Higher-tier services delivered by GoPresent (Analyst Deep Dive at £1,999, White Glove at £7,499, and bespoke consulting from £20,000) include a formal human review step where a GoPresent consultant reviews the AI output before it is shared with the founder. These services are explicitly marketed as 'human-reviewed'.
For the £499 / £746 self-service tier (Raise Ready), the AI output is delivered to the founder directly. The founder is the human-in-the-loop. The disclaimers described in Section 3 set this expectation explicitly.
8. Known limits — what AI-generated content cannot reliably do
Generative AI models can hallucinate: produce plausible-sounding output that is incorrect. Specifically, in the context of GoPresent's Services, the limits we are aware of are:
(a) Specific numbers (TAM / SAM / SOM, growth rates, revenue, market shares, valuations) should be verified against your own primary sources before being cited externally. The model's training data has a cut-off and does not contain real-time market data.
(b) Named entities (specific competitor names, named investors, named customers) should be verified — the model can confuse similarly-named entities, attribute acquisitions to the wrong acquirer, or invent names that sound right but don't exist.
(c) Time-sensitive claims ("X just raised a Series B", "the FCA's current guidance is Y") will not reflect events after the model's training cut-off. The fact-check feature flags time-sensitive claims as 'needs_source' to nudge verification.

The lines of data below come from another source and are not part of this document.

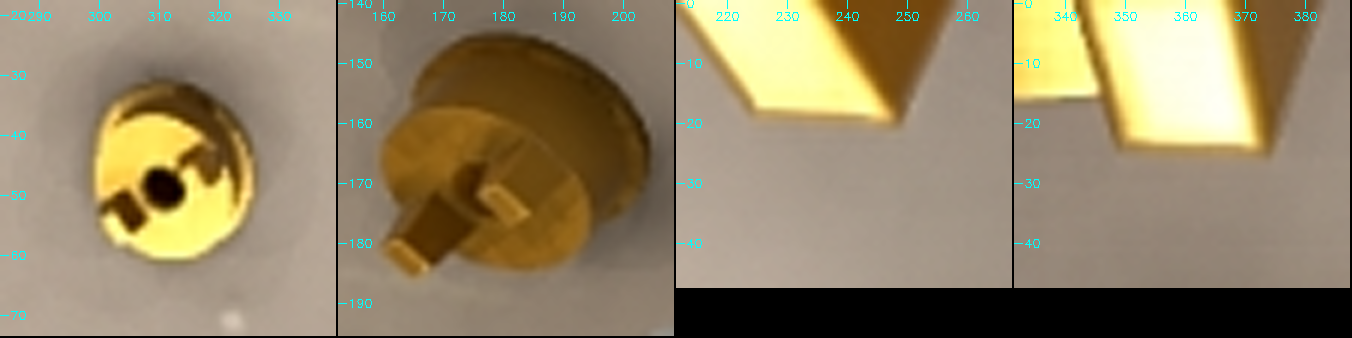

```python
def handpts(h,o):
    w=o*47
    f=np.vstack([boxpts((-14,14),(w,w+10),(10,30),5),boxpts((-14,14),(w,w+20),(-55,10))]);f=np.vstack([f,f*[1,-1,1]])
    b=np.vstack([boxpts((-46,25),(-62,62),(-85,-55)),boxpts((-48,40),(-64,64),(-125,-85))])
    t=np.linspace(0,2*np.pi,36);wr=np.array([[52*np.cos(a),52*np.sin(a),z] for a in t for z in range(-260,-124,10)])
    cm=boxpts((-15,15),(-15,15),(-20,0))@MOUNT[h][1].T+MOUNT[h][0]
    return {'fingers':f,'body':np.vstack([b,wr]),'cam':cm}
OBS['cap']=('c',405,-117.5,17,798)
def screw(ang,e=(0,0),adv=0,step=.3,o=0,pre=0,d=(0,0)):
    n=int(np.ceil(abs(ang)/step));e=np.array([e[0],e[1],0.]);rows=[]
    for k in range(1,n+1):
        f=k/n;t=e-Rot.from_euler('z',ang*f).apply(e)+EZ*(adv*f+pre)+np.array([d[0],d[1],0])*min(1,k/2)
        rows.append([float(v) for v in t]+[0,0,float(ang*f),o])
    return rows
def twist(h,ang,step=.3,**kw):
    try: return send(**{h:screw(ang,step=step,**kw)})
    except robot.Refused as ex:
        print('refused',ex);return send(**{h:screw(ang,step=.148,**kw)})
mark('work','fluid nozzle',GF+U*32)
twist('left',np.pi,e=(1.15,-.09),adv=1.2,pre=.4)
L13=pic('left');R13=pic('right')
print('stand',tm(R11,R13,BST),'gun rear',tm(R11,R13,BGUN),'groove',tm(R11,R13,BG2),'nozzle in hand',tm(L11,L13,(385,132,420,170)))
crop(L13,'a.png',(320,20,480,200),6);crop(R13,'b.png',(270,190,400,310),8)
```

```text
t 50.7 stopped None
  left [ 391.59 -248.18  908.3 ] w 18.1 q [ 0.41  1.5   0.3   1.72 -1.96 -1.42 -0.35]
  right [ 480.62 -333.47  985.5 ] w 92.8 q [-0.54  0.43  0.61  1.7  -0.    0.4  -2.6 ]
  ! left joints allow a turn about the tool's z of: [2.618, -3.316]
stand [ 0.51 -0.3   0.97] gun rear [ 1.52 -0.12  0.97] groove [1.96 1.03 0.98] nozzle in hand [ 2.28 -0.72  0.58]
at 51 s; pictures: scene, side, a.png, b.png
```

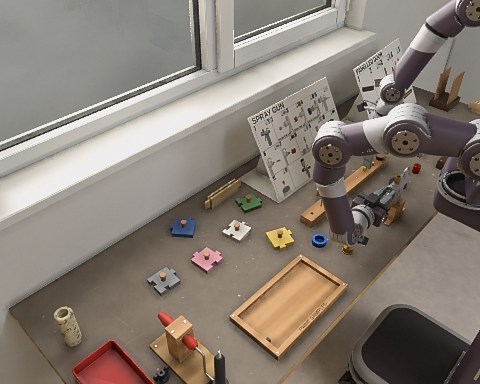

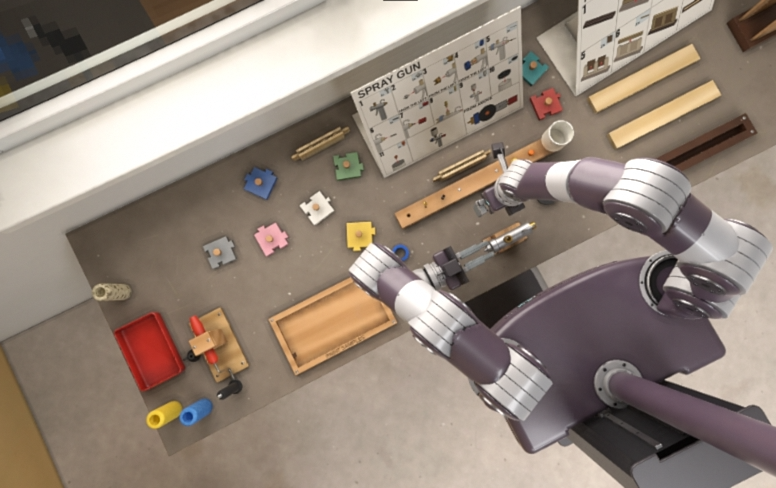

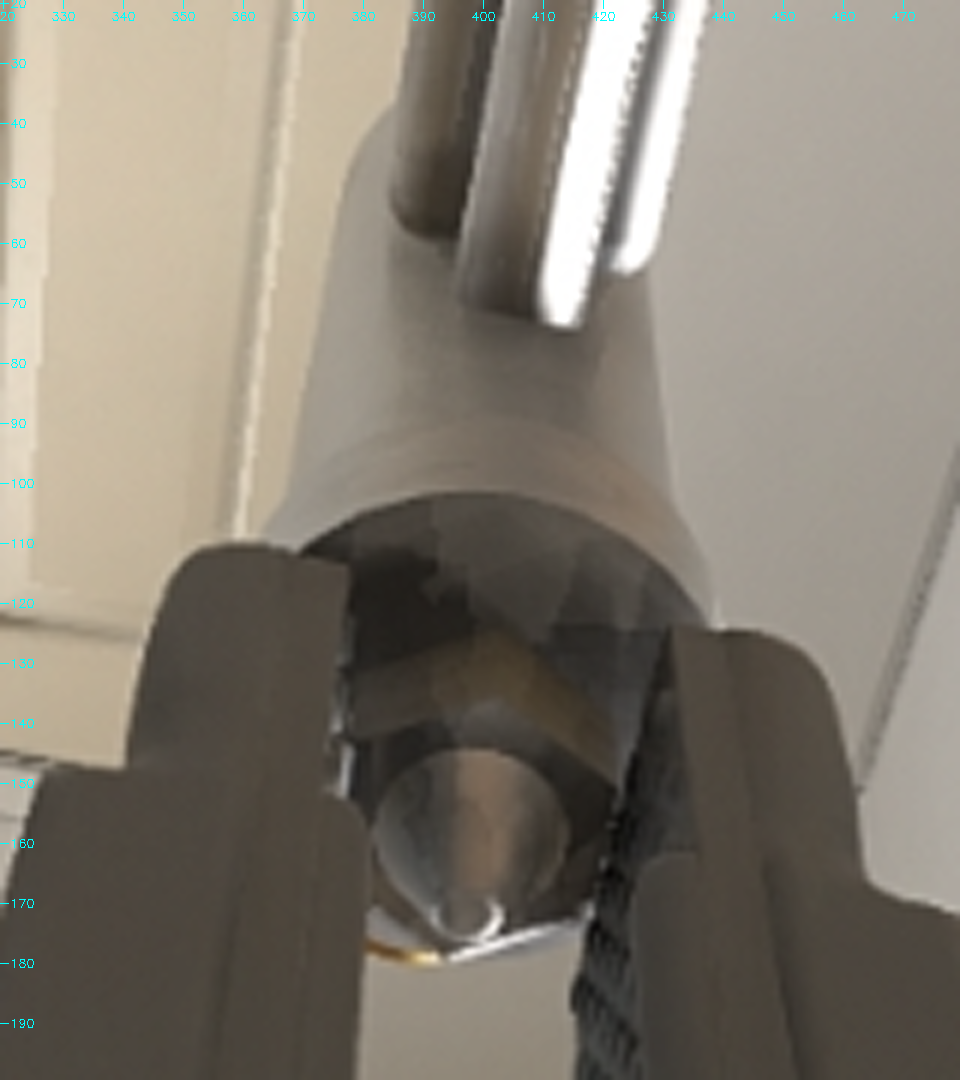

(d) Sector-specific regulatory analysis (financial services, healthcare, defence) should not be relied upon without independent professional review. Section 4 of our Acceptable Use Policy at /legal/aup makes this explicit.
(e) Investment advice — outputs are commentary and analysis, not investment advice. GoPresent is not authorised by the FCA.
9. Automated decision-making
GoPresent does NOT make solely automated decisions that produce legal effects on you or similarly significantly affect you in the sense of UK GDPR Article 22.
AI-generated 'scores' (e.g. capital-readiness score on the founder portal, deal score on the scout portal) are advisory inputs to a human decision (the founder deciding what to revise, the scout deciding whether to take a meeting). They do not, in themselves, alter your contractual entitlement to the Services or your access to any feature, except where you explicitly opt in to score-gated workflows for your own use.
Where score-driven gating is offered as an opt-in (e.g. 'upgrade your score by 10 points to unlock advanced advisor pack'), the gating is documented in the relevant in-product surface and the score itself is always inspectable.
10. Reporting concerns
If you believe an AI-generated output has caused you harm — defamatory content, misleading numbers used in an external pitch, personal data of a third party leaking into your output — please contact privacy@gopresent.ai immediately. We will investigate and, where appropriate, take corrective action including deletion of the output and notification of any affected third party.
Routine feedback on output quality (a gap analysis you think missed a key point; a deck slide that didn't read well) is welcomed at feedback@gopresent.ai and is used to improve the prompt registry.
11. Changes to this notice
We will update this notice when we change AI providers, add a new AI feature with materially different data flows, or when applicable law changes (notably the staged commencement of the EU AI Act). The version and last-updated date at the top of this page indicate the current version.